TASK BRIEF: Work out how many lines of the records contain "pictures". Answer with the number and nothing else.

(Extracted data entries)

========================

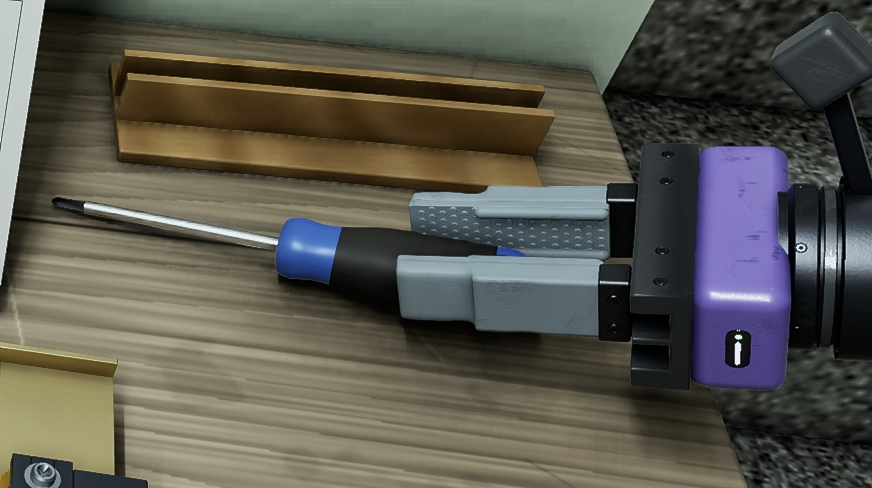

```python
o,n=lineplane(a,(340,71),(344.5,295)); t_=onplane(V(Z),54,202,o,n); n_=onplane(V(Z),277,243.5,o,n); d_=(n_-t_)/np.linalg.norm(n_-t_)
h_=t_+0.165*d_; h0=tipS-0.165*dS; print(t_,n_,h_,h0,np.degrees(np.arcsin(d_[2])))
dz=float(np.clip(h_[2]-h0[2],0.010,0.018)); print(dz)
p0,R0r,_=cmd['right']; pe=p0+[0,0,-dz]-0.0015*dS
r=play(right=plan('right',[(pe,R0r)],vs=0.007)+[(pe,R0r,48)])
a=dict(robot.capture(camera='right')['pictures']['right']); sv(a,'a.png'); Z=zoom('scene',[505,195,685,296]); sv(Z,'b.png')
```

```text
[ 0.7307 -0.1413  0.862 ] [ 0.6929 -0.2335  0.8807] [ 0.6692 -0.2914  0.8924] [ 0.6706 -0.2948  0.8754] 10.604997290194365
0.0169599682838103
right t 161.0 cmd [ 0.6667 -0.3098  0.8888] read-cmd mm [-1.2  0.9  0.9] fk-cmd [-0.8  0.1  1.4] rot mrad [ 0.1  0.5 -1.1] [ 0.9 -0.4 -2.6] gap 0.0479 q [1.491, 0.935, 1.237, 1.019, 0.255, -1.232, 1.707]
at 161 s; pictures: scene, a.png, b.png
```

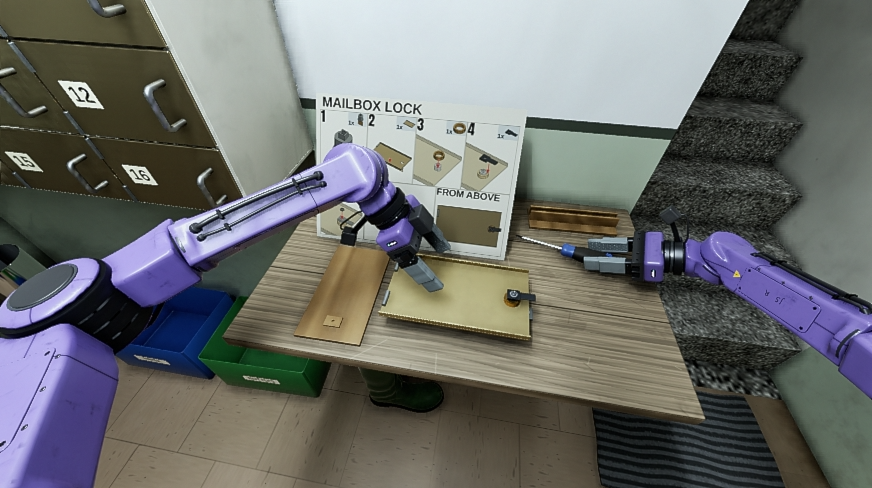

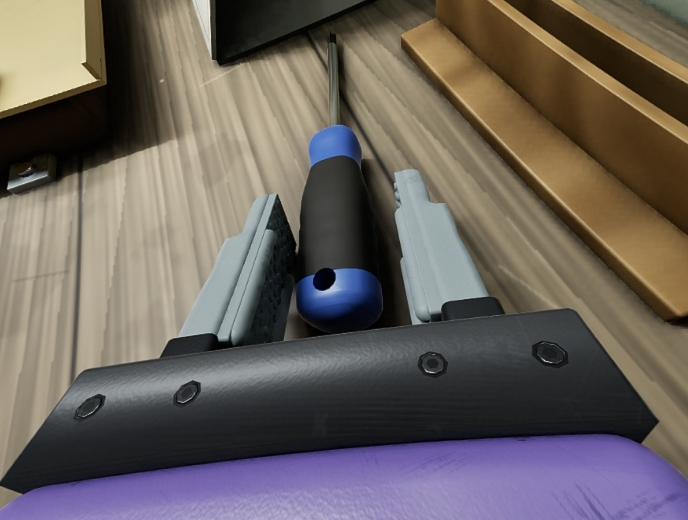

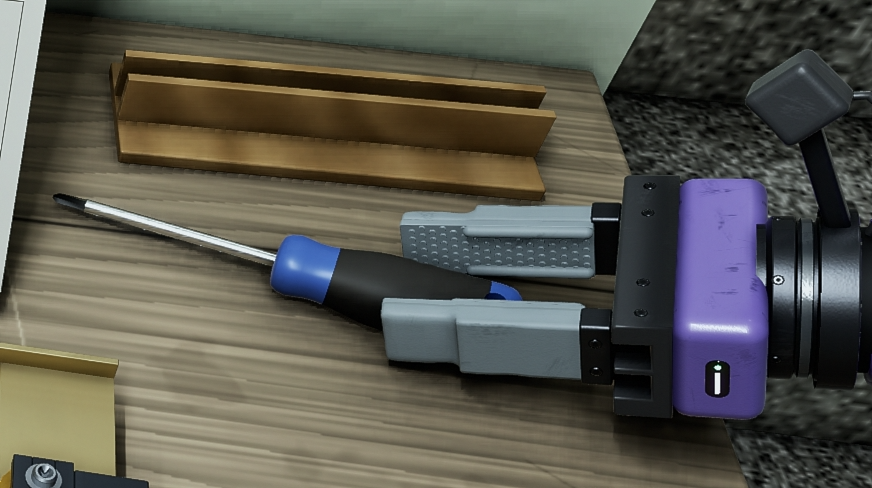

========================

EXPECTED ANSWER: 2